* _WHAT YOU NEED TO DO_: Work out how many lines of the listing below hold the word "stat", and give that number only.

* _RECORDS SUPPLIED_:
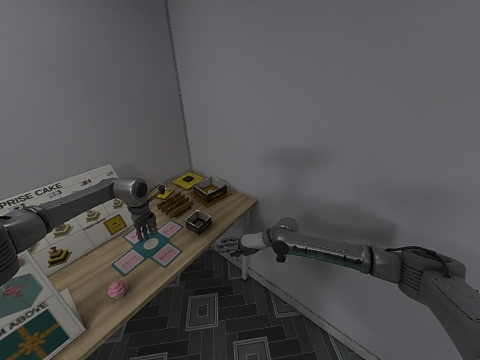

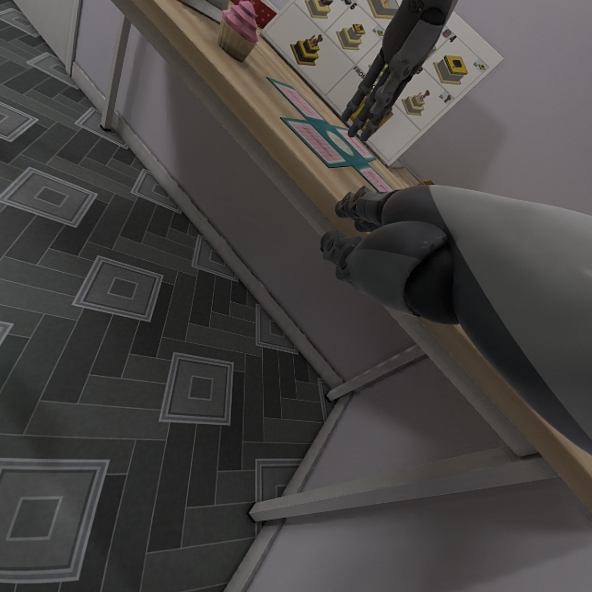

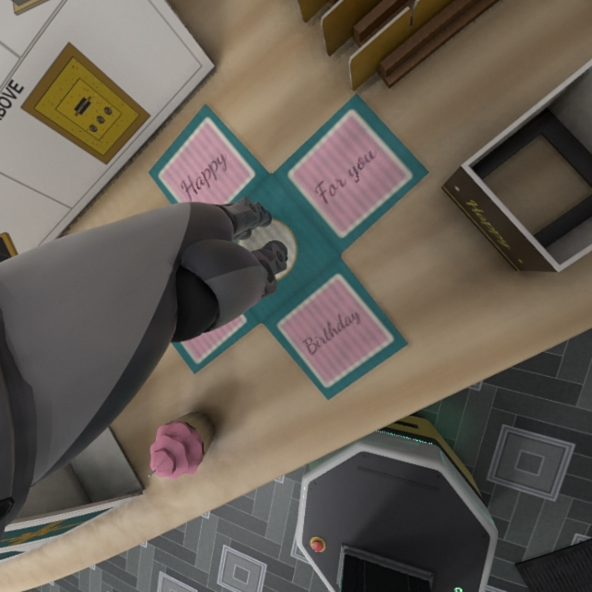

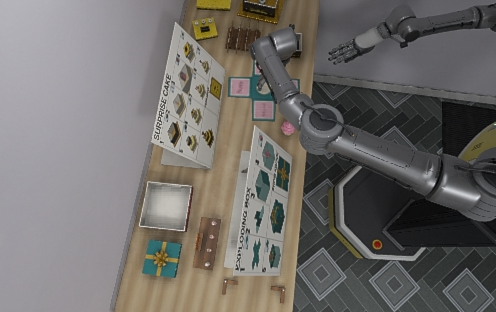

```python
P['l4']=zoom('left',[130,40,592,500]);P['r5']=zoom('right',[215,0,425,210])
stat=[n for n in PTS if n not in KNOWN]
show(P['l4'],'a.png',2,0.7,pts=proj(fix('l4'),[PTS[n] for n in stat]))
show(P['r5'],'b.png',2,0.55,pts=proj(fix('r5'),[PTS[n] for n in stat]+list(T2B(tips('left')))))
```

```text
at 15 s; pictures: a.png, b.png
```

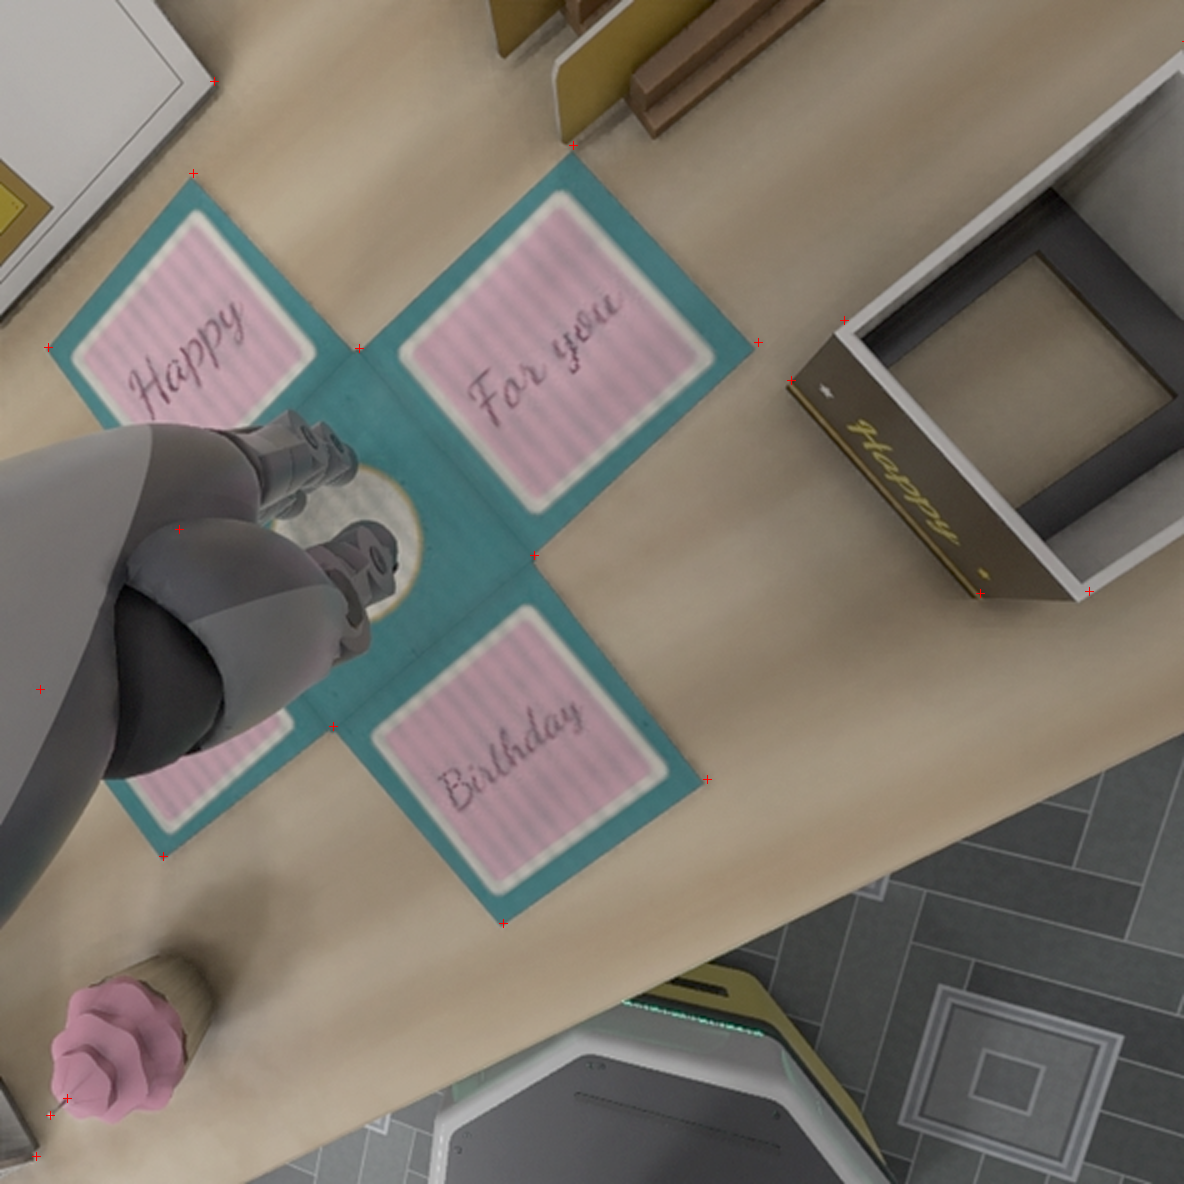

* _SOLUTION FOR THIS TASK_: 3